Дня через три в камеру Тарова вошли те же надзиратели, надели наручники, черный мешок на голову и втолкнули в крытую машину. Так перевозили, по словам Асады, тех, на ком испытывали чумные бактерии. Его посадили в тесную сырую камеру: метр в ширину, два в длину. Окна нет. Где-то под потолком вентиляционная отдушина.
Вечером в камеру вошел Ямагиси — заместитель начальника лагеря Хогоин. Таров раза два видел Ямагиси в военной миссии. Кажется, Токунага называл его должность. Ямагиси записал фамилию, имя, отчество, возраст и ушел.
«Значит, я нахожусь пока в лагере, а не в Пинфане, — заключил Таров. — Интересно, как встретит меня Асада? Постарается быстрее умертвить, чтобы избавиться от опасного свидетеля, или окажет помощь?»

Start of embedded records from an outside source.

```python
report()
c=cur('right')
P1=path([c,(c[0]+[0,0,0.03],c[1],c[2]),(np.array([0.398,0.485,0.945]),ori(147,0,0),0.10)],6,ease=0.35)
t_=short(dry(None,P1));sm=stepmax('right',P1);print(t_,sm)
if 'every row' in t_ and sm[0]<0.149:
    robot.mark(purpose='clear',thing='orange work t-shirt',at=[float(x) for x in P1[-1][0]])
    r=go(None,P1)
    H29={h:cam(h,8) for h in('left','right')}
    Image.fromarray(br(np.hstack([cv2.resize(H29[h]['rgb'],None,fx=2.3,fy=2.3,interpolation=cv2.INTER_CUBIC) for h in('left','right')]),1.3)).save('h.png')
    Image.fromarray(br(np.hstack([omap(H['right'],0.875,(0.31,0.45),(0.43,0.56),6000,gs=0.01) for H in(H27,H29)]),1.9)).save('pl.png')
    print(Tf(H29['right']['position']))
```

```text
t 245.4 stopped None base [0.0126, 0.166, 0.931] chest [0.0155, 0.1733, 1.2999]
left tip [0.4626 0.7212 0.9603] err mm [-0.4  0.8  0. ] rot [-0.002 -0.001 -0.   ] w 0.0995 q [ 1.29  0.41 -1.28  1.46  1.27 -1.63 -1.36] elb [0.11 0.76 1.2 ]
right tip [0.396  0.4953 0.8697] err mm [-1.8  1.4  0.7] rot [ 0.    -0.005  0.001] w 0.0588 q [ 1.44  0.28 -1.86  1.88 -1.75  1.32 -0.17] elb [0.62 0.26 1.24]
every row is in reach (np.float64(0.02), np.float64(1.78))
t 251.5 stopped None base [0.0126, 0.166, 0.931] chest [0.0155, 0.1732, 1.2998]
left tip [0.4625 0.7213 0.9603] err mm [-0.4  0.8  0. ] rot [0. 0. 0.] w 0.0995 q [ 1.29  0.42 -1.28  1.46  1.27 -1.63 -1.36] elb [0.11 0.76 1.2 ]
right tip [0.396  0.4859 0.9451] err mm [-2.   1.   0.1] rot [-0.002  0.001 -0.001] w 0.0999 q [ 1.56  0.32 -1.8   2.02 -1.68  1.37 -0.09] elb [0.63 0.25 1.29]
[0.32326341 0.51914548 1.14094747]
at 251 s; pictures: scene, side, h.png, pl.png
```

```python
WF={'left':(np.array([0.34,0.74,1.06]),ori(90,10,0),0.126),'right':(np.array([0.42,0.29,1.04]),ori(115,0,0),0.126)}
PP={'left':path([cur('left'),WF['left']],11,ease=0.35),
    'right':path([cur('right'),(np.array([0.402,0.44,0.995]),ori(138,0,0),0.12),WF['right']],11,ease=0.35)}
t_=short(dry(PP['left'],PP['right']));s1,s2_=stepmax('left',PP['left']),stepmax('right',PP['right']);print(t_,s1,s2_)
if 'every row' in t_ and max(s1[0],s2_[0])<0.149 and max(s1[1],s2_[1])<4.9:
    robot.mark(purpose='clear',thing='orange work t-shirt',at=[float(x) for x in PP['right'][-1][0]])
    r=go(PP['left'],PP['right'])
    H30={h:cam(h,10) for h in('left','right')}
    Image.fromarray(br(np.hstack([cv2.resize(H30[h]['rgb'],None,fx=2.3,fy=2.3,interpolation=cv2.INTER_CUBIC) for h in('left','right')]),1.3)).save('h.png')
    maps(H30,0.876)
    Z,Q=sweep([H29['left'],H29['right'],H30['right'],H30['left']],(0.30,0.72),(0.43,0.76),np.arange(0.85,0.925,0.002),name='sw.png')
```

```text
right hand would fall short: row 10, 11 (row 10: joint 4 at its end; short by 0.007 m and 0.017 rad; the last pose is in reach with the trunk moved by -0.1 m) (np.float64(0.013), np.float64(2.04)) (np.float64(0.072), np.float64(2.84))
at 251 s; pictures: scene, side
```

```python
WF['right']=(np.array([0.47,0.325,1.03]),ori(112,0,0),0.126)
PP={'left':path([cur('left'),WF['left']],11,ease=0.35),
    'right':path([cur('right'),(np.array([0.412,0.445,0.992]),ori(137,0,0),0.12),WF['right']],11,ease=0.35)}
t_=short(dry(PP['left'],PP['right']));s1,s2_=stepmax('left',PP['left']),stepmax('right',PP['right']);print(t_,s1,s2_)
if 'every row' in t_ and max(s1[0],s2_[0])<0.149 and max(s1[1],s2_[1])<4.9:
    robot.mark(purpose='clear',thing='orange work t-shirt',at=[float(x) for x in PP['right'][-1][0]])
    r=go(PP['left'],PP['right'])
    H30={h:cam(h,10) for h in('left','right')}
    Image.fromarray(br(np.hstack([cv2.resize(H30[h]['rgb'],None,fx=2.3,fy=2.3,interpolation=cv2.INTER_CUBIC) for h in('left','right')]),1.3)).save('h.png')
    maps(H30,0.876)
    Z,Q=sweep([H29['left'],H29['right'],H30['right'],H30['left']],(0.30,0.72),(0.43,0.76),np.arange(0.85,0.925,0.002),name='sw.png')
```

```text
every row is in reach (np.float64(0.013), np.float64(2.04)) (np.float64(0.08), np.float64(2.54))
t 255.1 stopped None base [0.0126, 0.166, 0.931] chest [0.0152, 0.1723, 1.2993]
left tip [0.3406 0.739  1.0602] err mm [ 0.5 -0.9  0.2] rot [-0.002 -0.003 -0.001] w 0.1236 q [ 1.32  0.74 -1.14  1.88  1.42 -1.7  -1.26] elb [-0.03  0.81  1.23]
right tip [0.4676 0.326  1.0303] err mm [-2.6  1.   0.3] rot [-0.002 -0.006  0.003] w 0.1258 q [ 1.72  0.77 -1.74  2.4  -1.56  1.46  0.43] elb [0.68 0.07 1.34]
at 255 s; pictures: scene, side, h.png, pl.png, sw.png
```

Прошло дней шесть, может, меньше или больше. Время тянулось очень медленно. Тарова снова заковали в кандалы. На этот раз и ноги связаны. «Везут в Пинфань», — думал Таров, трясясь в душной машине. Было такое ощущение, что машина летит в пропасть, в тартарары: ни звезды, ни огонька — ни одного ориентира. Покатали часа три и опять водворили в ту же камеру и будто забыли о нем: ни воды, ни пищи не приносили.
Сколько дней и ночей длилось это страшное заточение, он не знает: во времени не ориентировался, часто терял сознание...
ОТ АВТОРА.
На родину Таров вернулся весною сорок шестого года. Он позвонил, и мы встретились в его маленьком домике на Подгорной улице. Там все было по-прежнему, ничего не изменилось.